Entre as concessões que terão de ser renovadas em breve estão as da Companhia Hidrelétrica do Rio São Francisco (Chesf), no Nordeste, da Companhia Energética de São Paulo (Cesp) e de Furnas Centrais Elétricas, que atende as regiões Sudeste, Sul, Centro-Oeste e Norte. As concessionárias, de acordo com o presidente da ANA, movimentam R$ 6 bilhões por ano.

“Com R$ 100 milhões por ano, que é uma parte pequena em relação aos valores das concessões, dá para proteger 100 mil quilômetros de margens de rios”, afirmou Vicente Andreu Guillo.

O debate no fórum Humanidade 2012 serviu para a apresentação de propostas que convergem para um ponto em comum: a necessidade de se fortalecer a importância da água nas discussões ambientais.

Até agora, concordam ambientalistas, gestores públicos e representantes de entidades empresariais, ela foi relegada a um papel acessório. Uma das ideias é a de se criar um organismo na Organização das Nações Unidas (ONU) para tratar do tema de forma global.

“O grande desafio do Brasil é saneamento, saneamento e saneamento”, disse Marilene Ramos, presidente do Instituto Estadual de Ambiente do Rio de Janeiro (Inea). Depois de pôr em dúvida os números do Instituto Brasileiro de Geografia e Estatística (IBGE), que apontam que 90% dos brasileiros têm acesso à água potável e 70% são atendidos pela rede de esgoto, Marilene atacou a timidez dos avanços na gestão da água em termos de investimentos, agilidade e regulação. E citou o caso do Rio de Janeiro, um dos poucos estados brasileiros que cobram taxa de água, arrecadando cerca de R$ 40 milhões por ano com o tributo, mas ainda enfrenta muitas dificuldades na hora de aplicar os recursos. “O país precisa de um programa nos moldes do Minha Casa Minha Vida para o setor de saneamento.”

Já a representante nacional da The Nature Conservancy (TNC), Ana Cristina Barros, propôs no seminário a criação de um fundo de incentivo aos produtores agrícolas para que eles preservem ou recuperem as florestas nas margens dos mananciais hídricos como forma de garantir a produção de água.

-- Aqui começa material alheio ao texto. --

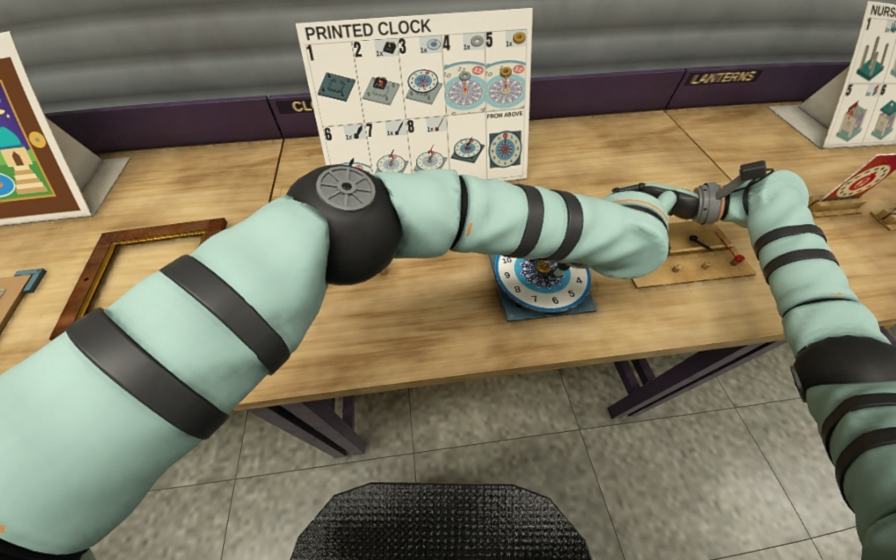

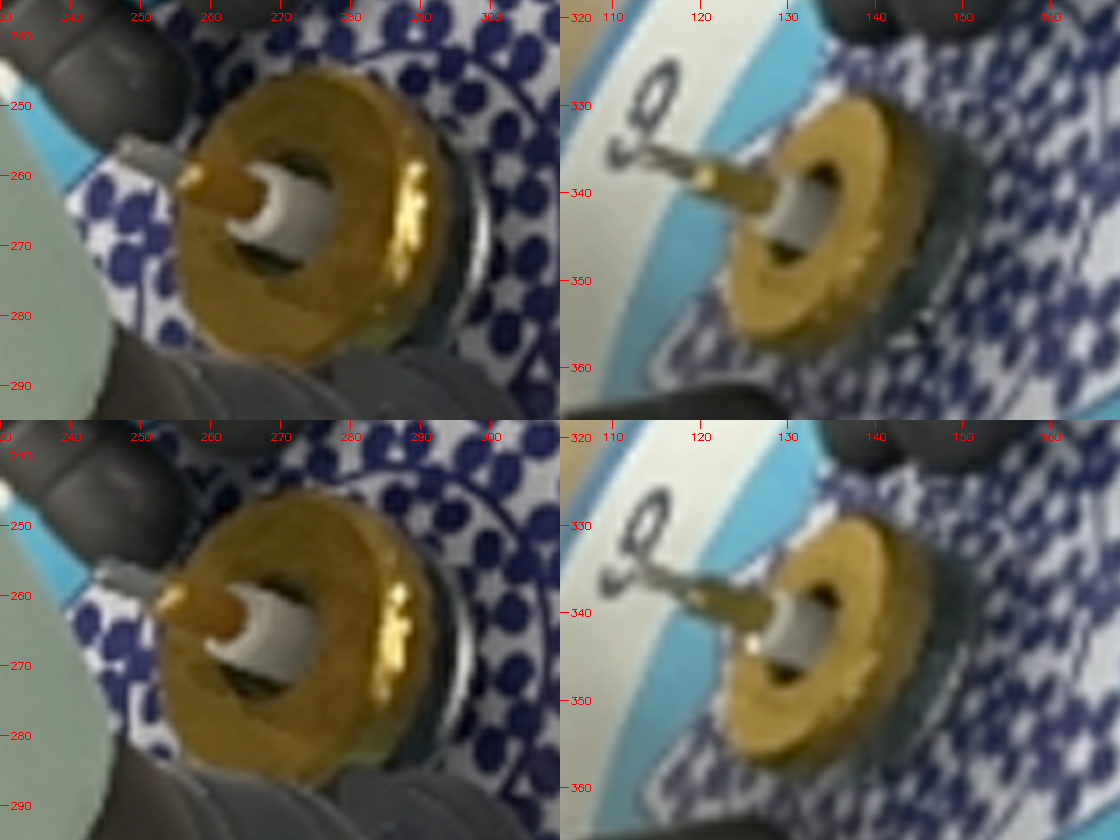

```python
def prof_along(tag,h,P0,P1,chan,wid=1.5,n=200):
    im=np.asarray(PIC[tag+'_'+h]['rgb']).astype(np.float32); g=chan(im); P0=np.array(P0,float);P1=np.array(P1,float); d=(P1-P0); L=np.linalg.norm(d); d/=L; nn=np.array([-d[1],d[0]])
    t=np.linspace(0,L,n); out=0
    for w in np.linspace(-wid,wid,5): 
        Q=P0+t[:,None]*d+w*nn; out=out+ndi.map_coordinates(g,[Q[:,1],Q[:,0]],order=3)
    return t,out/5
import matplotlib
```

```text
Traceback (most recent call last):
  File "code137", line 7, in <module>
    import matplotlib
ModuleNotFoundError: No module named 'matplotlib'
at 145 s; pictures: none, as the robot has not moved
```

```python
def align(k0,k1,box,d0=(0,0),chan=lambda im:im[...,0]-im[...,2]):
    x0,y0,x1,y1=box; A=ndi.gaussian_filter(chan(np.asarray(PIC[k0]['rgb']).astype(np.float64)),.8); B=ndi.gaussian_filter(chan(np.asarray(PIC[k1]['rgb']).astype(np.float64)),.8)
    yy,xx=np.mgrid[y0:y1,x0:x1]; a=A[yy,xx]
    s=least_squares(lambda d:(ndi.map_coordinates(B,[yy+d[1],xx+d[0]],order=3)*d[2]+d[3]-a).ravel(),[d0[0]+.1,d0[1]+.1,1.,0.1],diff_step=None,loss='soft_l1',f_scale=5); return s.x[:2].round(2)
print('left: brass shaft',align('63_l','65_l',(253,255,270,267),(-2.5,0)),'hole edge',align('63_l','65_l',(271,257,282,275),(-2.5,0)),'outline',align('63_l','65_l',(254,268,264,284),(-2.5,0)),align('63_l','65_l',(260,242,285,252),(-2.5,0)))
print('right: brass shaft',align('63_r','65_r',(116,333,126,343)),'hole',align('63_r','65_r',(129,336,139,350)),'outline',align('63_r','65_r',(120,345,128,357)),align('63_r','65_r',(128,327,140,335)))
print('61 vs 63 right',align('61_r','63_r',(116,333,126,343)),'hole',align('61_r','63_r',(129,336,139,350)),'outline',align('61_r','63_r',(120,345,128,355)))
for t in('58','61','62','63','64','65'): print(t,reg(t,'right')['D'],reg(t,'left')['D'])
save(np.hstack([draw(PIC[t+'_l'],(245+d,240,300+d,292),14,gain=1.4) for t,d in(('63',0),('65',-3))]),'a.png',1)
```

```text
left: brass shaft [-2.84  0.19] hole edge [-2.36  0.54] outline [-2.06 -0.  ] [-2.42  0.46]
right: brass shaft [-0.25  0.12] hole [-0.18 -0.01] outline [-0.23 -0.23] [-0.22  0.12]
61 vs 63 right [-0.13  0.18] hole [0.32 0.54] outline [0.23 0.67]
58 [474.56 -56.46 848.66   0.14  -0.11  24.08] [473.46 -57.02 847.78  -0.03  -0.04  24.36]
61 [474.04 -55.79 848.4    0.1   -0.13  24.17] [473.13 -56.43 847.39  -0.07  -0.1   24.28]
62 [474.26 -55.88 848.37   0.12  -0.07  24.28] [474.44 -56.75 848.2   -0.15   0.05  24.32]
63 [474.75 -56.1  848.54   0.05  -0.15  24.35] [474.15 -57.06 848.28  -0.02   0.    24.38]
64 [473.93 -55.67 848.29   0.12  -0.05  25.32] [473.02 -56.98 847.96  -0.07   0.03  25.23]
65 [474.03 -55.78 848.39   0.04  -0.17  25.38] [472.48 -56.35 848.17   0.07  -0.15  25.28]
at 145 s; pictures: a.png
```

O modelo mais bem-sucedido da proposta foi implantado em Quito, no Equador, mas o sucesso poderia ser ainda maior no Brasil porque o país é mais avançado em termos de legislação sobre os recursos hídricos.

“O cenário no Brasil está pronto. Só aqui existe este arcabouço legal, com agências e comitês de água estaduais e municipais”, disse Ana.